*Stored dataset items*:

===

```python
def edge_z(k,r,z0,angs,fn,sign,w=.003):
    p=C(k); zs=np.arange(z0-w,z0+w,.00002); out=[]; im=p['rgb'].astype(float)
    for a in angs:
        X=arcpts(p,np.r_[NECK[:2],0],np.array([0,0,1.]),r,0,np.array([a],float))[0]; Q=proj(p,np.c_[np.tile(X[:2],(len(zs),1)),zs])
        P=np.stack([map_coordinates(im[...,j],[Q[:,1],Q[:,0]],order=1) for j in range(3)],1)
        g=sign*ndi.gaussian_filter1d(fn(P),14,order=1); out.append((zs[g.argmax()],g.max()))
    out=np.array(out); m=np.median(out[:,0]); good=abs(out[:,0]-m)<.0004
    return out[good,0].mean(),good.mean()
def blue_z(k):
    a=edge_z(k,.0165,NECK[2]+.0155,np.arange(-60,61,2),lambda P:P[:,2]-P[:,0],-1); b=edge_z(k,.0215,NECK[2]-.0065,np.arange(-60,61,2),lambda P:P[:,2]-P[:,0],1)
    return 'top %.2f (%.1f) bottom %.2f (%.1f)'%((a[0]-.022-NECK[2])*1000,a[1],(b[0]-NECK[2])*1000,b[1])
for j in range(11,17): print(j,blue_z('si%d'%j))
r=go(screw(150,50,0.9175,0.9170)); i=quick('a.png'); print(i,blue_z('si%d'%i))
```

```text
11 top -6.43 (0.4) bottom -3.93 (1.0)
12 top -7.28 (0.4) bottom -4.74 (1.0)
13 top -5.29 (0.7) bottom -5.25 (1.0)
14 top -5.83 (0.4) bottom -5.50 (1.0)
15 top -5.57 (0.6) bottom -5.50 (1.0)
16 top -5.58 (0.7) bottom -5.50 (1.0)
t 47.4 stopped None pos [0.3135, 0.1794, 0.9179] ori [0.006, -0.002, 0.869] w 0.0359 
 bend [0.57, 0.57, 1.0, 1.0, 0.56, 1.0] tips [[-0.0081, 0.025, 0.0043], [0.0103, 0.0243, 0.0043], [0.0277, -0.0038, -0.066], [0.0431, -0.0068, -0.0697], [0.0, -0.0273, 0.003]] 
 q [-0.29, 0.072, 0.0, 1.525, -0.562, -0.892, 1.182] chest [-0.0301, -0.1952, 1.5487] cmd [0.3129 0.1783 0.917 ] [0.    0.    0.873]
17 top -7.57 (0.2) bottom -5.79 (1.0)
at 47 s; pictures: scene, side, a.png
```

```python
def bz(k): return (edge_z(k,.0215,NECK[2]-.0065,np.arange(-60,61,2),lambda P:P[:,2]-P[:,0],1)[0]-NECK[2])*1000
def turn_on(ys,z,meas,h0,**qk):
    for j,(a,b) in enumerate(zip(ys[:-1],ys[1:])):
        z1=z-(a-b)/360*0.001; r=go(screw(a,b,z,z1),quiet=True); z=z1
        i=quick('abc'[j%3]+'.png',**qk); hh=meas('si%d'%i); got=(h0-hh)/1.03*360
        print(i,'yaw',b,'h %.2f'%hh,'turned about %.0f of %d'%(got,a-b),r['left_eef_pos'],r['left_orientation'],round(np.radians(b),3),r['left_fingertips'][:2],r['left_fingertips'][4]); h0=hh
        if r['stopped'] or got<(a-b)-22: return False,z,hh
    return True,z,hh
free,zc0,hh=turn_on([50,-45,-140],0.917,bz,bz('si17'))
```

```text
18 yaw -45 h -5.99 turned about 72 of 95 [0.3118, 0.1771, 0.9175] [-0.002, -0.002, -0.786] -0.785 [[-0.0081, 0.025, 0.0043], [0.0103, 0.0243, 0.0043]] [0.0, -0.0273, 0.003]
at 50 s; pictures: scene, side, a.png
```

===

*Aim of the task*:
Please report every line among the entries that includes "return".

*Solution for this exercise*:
    return out[good,0].mean(),good.mean()
    return 'top %.2f (%.1f) bottom %.2f (%.1f)'%((a[0]-.022-NECK[2])*1000,a[1],(b[0]-NECK[2])*1000,b[1])
def bz(k): return (edge_z(k,.0215,NECK[2]-.0065,np.arange(-60,61,2),lambda P:P[:,2]-P[:,0],1)[0]-NECK[2])*1000
        if r['stopped'] or got<(a-b)-22: return False,z,hh
    return True,z,hh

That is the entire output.